Federal expungement case gets curiouser and curiouser
Visitors to this site are familiar with the expungement order issued by Federal District Judge John Gleeson on May 21. See Jane Doe v. United States, now on appeal to the Second Circuit. A second Jane Doe, a codefendant of the first, applied for expungement on June 23, and on June 29 Judge Gleeson ordered the government to show cause on or before August 28 why her application should not be granted. A hearing has been scheduled for September 18.
Yesterday the Judge issued a new order directing the government to include in its briefing “its view as to whether I have authority to enter a certificate of rehabilitation in lieu of expungement, and if so, the appropriateness of entering such a certificate in this case.”
It is not clear exactly what Judge Gleeson might have in mind by a “certificate of rehabilitation,” since there is no specific authority in federal law for a court to grant relief so styled, whatever its legal effect, just as there is no specific authority for a federal court to expunge a conviction.
Responding to the first Jane Doe’s petition for relief, Judge Gleeson relied upon the court’s inherent authority to expunge her thirteen-year-old conviction “because of the undue hardship it has created for her in getting – and especially keeping – jobs.” He remarked that “I sentenced her to five years of probation supervision, not to a lifetime of unemployment.”
It is possible that Judge Gleeson has in mind the authority New York State courts have, in cases where a first felony offender is sentenced to probation, to issue a “Certificate of Relief from Disabilities” (CRD), which lifts legal barriers in New York law and has a limited effect under the nondiscrimination provisions of Article 23A of New York’s Corrections Law.

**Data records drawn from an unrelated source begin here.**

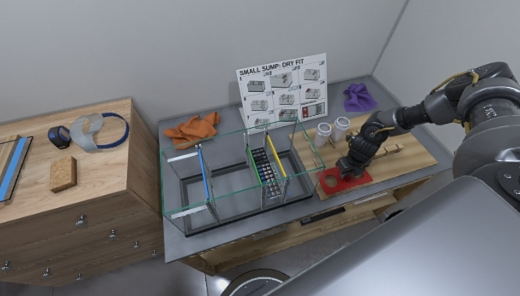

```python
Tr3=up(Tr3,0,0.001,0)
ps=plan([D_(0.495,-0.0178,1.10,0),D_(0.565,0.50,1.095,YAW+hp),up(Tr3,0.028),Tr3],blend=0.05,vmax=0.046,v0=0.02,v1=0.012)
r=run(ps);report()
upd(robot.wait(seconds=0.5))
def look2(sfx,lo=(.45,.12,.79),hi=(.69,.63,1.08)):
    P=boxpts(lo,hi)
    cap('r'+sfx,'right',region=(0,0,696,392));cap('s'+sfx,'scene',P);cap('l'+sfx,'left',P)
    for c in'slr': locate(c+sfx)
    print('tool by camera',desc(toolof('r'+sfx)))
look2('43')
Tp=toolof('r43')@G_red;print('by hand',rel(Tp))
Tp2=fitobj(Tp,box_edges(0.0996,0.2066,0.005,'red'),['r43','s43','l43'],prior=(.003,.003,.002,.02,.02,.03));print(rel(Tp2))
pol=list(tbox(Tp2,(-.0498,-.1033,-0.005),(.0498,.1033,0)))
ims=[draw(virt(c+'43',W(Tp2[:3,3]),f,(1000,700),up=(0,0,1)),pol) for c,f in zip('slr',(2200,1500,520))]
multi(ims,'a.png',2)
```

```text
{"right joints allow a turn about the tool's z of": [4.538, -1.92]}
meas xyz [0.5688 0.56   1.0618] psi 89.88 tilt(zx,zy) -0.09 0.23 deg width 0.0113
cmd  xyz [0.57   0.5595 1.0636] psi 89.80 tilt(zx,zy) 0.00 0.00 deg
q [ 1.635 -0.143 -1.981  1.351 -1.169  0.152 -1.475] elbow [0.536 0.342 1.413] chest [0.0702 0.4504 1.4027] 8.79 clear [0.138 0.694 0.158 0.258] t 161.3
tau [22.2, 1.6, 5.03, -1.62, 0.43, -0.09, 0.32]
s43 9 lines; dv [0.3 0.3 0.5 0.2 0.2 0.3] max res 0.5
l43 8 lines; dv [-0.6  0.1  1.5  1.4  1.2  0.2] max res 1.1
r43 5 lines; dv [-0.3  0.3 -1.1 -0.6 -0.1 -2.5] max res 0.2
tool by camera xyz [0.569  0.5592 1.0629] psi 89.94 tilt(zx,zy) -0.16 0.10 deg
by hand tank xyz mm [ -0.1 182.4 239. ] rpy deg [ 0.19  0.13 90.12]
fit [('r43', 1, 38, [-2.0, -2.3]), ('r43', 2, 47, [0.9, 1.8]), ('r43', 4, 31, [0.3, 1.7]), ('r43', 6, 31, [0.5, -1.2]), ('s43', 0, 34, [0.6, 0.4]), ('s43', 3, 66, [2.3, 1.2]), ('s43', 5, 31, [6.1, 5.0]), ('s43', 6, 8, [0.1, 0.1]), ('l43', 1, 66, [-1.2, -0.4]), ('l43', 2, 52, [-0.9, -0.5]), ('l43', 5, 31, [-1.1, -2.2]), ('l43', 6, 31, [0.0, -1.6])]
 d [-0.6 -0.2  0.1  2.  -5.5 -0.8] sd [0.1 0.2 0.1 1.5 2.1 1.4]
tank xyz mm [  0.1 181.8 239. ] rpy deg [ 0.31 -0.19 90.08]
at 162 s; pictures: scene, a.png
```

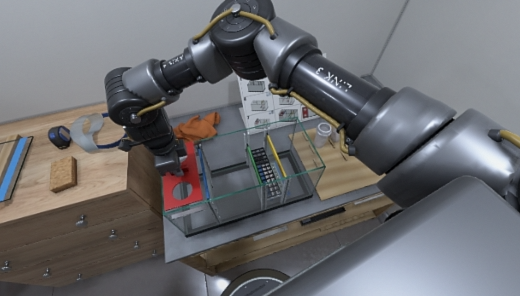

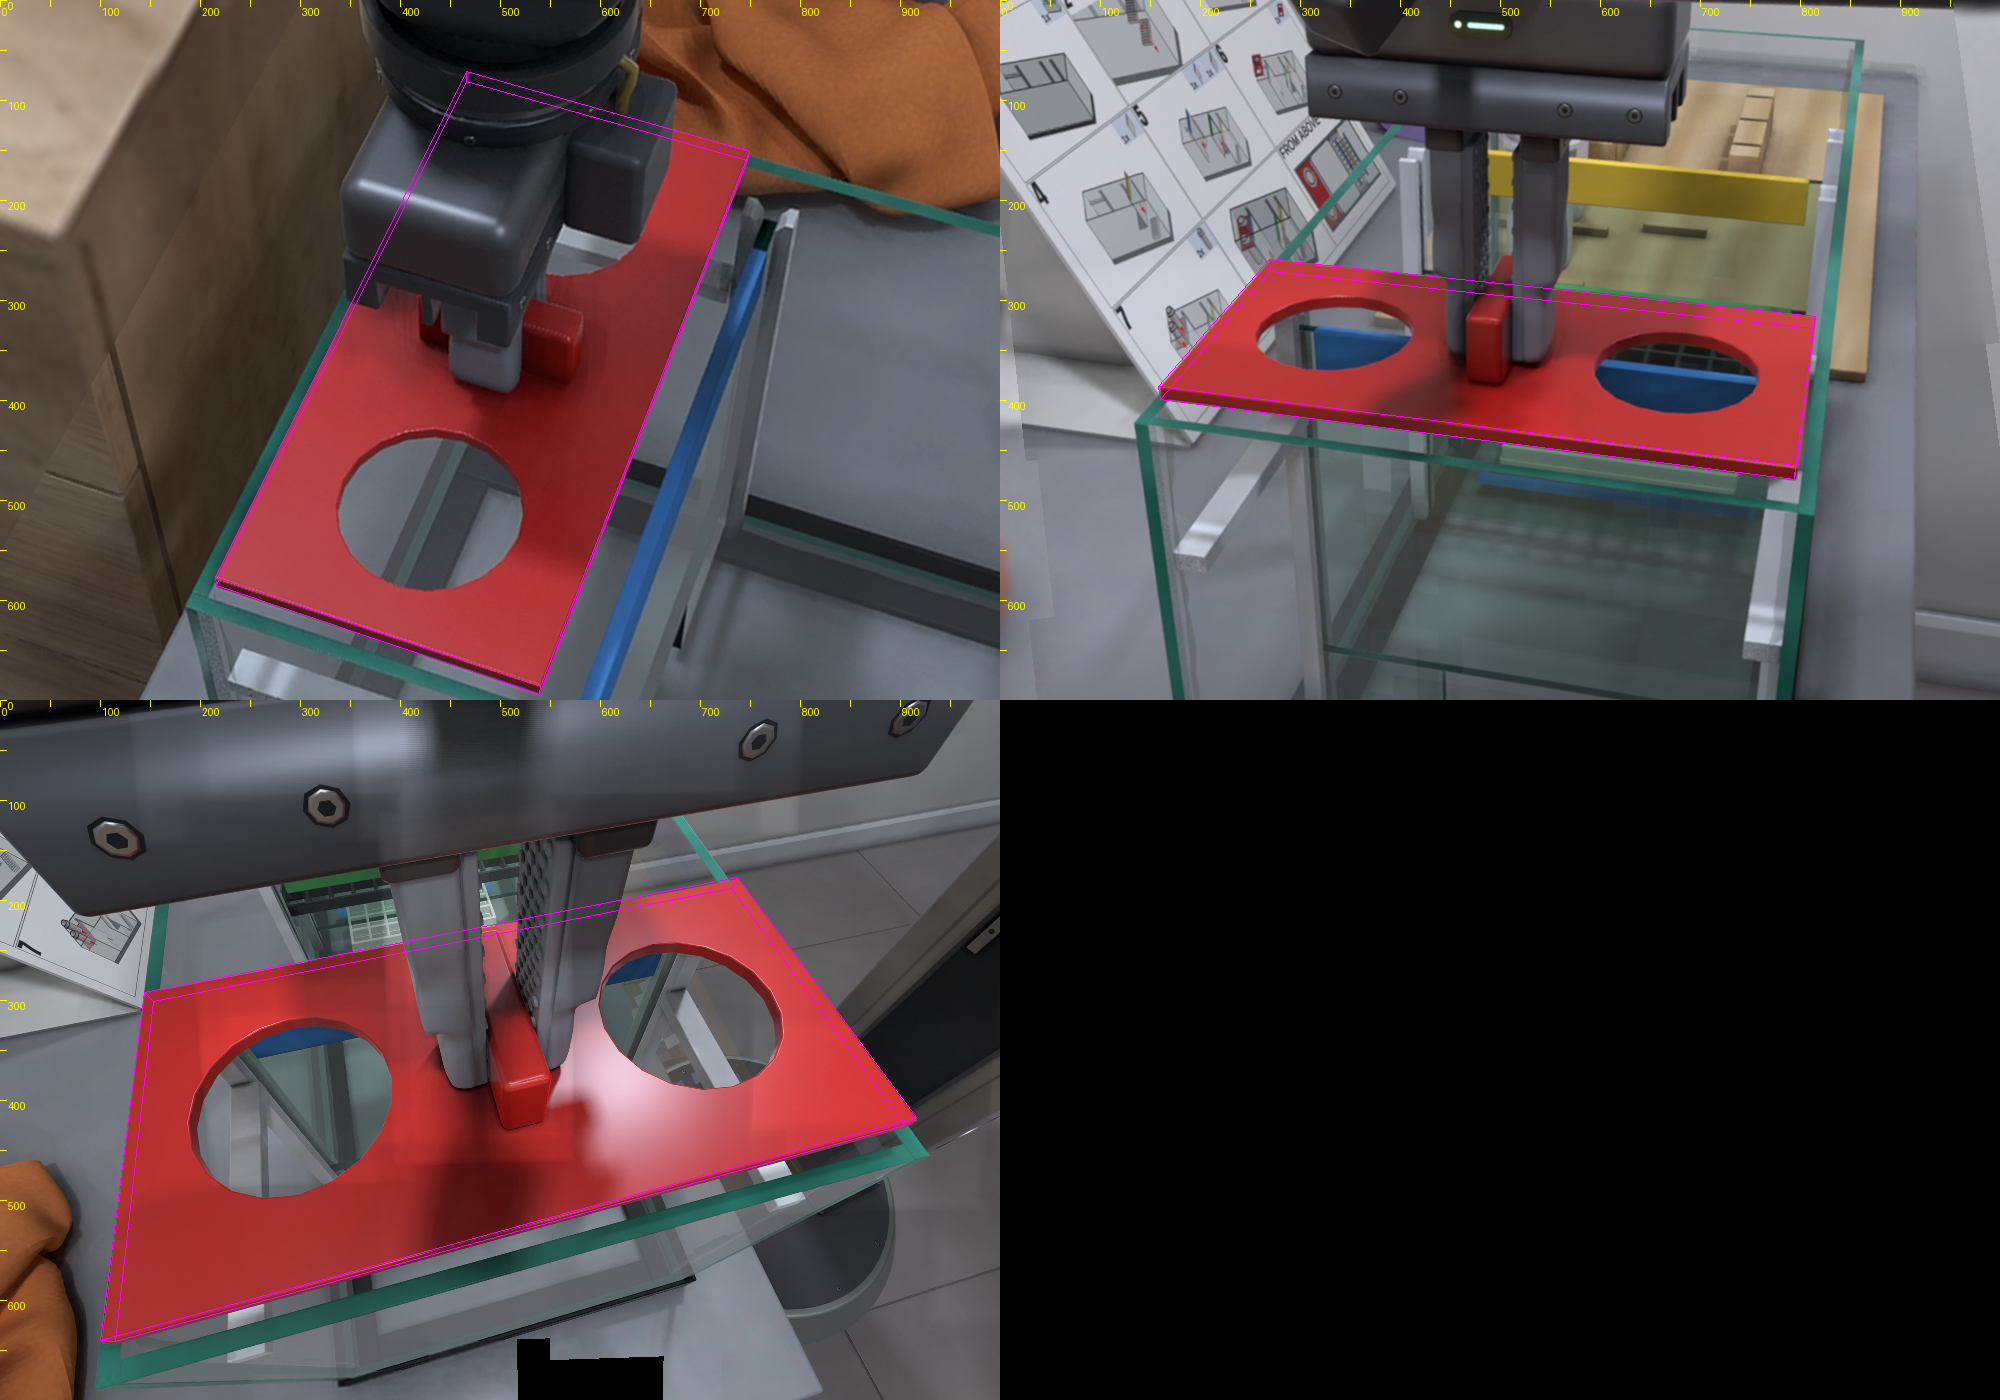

But since the second Jane Doe was sentenced to a 15-month prison term, she would not have been eligible for this relief even if sentenced by a New York court, but would have had to apply to the Parole Board for a Certificate of Good Conduct (which has much the same legal effect as a CRD).
As it is, both Jane Does are eligible, like other federal offenders residing or doing business in New York, for a state law certificate from New York’s parole board. However, we are unaware that a CRD or any other type of state relief has ever been granted by a federal court in New York. Indeed, we are unaware of any case in any State where a federal court has ordered relief from collateral consequences under a provision of state law. (If anyone knows of such a case, we welcome enlightenment.)
It is true that federal sentencing judges are routinely asked by the U.S. Pardon Attorney for their recommendations in pardon cases that appear meritorious. However, it is not clear whether either of Judge Gleeson’s Jane Does has applied for a presidential pardon. If they were to do so, the likelihood of their pardon applications being considered any time soon, at least in the ordinary course, is quite small.
We look forward to seeing the government’s brief when it is filed.